This is a landmark practice-changing study by Blank et al (presented at a plenary session of the 2024 ASCO Annual Meeting and published in The New England Journal of Medicine).
The study randomized patients with stage III melanoma to either standard surgery followed by a year of adjuvant nivolumab (480 mg every 4 weeks) or a neoadjuvant combination of ipilimumab (80 mg) and nivolumab (240 mg) every 3 weeks for 2 cycles followed by surgery. The trial met its primary endpoint after a median follow-up of 9.9 months, with an estimated 1-year event-free survival rate of 57.2% in the adjuvant group versus 83.7% in the neoadjuvant group.
Another important observation is that 59% of patients achieved a major pathological response (MPR; MPR = pathological complete response [pCR] or near pCR (<10% viable tumor cells) after just two cycles of ipilimumab and nivolumab combination Patients who achieved MPR did not receive further adjuvant systemic therapy and had an excellent disease-free survival rate of 95.1% at 1 year.
The approach studied at NADINA will now quickly become the new standard of care for stage III melanoma. Some advantages of this approach, besides the impressive benefit of VFS, are the fact that pathological response, being a valuable prognostic factor, allows adjuvant therapy or no adjuvant therapy in patients with MPR, this approach is more cost-effective than a full year of adjuvant therapy for all patients, and opens a window for surgical de-escalation, as has already been tested in the PRADO 1 validation study and will be confirmed in the upcoming MSLT-III study.
Neoadjuvant nivolumab and ipilimumab for resectable stage III melanoma
Previous phase 1-2 studies in patients with resectable stage III melanoma have shown that neoadjuvant immunotherapy is more effective than adjuvant immunotherapy.
In this phase 3 NADINA study, the authors randomized 423 patients with resectable stage III melanoma in a 1:1 ratio to receive two cycles of neoadjuvant ipilimumab plus nivolumab followed by surgery or to undergo surgery followed by 12 cycles of adjuvant nivolumab . Patients in the neoadjuvant group who had a partial response or no response to immunotherapy received subsequent adjuvant treatment. The primary endpoint was event-free survival (EFS).
At a median follow-up of 9.9 months, the estimated 12-month DFS was 83.7% in the neoadjuvant group and 57.2% in the adjuvant group. The difference in mean survival time was 8.00 months.

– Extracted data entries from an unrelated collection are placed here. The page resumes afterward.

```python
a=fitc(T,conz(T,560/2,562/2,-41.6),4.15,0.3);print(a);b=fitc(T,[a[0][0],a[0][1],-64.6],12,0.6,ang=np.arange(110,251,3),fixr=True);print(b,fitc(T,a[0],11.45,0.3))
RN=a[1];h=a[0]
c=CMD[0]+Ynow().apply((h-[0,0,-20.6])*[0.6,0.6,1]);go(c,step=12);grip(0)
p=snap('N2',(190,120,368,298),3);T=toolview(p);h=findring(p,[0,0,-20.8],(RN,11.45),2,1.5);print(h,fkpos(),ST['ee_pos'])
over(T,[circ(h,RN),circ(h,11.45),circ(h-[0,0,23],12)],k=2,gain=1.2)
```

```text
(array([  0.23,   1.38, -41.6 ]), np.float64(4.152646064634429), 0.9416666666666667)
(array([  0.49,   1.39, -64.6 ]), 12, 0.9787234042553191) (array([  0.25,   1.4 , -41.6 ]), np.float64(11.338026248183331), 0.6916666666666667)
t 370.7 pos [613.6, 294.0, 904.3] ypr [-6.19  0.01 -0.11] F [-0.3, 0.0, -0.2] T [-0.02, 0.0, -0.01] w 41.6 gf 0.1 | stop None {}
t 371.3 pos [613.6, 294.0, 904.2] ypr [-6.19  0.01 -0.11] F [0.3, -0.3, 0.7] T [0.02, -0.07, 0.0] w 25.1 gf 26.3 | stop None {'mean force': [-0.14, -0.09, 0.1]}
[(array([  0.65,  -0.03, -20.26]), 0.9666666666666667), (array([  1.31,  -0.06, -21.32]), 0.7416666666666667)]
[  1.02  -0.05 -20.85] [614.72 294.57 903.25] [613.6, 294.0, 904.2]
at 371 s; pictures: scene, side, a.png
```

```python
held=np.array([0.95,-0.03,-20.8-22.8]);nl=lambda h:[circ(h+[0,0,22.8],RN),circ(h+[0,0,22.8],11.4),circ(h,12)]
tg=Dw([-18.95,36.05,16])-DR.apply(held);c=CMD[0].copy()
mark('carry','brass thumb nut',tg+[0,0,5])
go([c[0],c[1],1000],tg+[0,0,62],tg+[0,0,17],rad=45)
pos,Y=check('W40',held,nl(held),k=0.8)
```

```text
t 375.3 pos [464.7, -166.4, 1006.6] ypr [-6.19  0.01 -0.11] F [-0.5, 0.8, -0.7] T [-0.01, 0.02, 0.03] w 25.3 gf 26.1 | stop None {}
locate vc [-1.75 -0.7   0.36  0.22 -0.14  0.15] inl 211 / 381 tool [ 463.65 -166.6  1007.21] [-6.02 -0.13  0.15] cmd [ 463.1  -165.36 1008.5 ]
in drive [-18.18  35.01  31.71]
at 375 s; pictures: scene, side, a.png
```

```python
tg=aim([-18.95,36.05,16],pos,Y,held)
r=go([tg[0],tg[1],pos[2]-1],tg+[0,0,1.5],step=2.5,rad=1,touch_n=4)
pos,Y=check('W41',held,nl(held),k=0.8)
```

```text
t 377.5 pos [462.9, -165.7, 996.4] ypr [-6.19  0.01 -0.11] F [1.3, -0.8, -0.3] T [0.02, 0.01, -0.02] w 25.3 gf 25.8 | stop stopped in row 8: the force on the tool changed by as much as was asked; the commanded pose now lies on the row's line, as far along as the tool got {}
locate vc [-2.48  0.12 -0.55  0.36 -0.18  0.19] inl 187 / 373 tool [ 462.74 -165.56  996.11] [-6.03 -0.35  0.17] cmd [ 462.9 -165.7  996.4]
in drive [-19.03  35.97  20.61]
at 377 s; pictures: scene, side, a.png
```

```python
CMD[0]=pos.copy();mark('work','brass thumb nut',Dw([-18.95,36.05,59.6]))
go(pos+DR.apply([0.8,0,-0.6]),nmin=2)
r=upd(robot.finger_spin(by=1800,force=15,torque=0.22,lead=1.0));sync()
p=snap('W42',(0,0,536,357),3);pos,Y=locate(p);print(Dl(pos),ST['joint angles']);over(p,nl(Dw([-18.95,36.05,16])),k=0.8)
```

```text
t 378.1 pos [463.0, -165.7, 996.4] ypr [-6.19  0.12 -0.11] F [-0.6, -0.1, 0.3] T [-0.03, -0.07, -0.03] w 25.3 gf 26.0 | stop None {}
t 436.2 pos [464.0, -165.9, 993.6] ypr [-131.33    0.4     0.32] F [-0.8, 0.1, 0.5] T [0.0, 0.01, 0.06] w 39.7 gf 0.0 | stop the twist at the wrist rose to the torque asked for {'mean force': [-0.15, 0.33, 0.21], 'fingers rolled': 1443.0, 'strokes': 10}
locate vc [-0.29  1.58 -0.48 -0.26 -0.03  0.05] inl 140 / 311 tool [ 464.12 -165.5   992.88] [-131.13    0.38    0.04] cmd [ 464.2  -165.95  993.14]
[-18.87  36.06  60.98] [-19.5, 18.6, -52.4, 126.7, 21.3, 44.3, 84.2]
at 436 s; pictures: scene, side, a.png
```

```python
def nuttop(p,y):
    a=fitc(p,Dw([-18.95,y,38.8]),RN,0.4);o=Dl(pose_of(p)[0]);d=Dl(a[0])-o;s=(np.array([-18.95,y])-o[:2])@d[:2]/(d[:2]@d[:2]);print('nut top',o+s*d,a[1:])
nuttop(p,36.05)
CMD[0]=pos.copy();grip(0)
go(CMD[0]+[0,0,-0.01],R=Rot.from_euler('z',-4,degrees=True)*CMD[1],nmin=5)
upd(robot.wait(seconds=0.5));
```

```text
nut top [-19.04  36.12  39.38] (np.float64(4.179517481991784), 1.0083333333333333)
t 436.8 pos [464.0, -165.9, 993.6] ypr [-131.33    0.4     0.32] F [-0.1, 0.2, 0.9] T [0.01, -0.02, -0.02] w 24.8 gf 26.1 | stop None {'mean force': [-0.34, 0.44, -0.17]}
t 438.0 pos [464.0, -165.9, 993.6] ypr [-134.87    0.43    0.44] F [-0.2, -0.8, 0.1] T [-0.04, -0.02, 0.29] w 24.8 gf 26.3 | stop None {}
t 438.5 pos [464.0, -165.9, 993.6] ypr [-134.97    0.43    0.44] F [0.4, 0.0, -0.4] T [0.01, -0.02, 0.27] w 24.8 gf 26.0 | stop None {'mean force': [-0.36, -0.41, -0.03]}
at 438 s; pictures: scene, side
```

In the neoadjuvant group, 59.0% of patients had a significant pathological response, 8.0% had a partial response, 26.4% had no response (>50% residual viable tumor), and 2.4% progression was observed; 4.2% had not yet undergone surgery at the time of writing the report.
Estimated 12-month relapse-free survival was 95.1% among patients in the neoadjuvant group who had a significant pathologic response, 76.1% among those who had a partial response, and 57.0% among those with for whom no response was observed. Systemic treatment-related grade 3 or higher adverse events occurred in 29.7% of patients in the neoadjuvant group and 14.7% in the adjuvant group.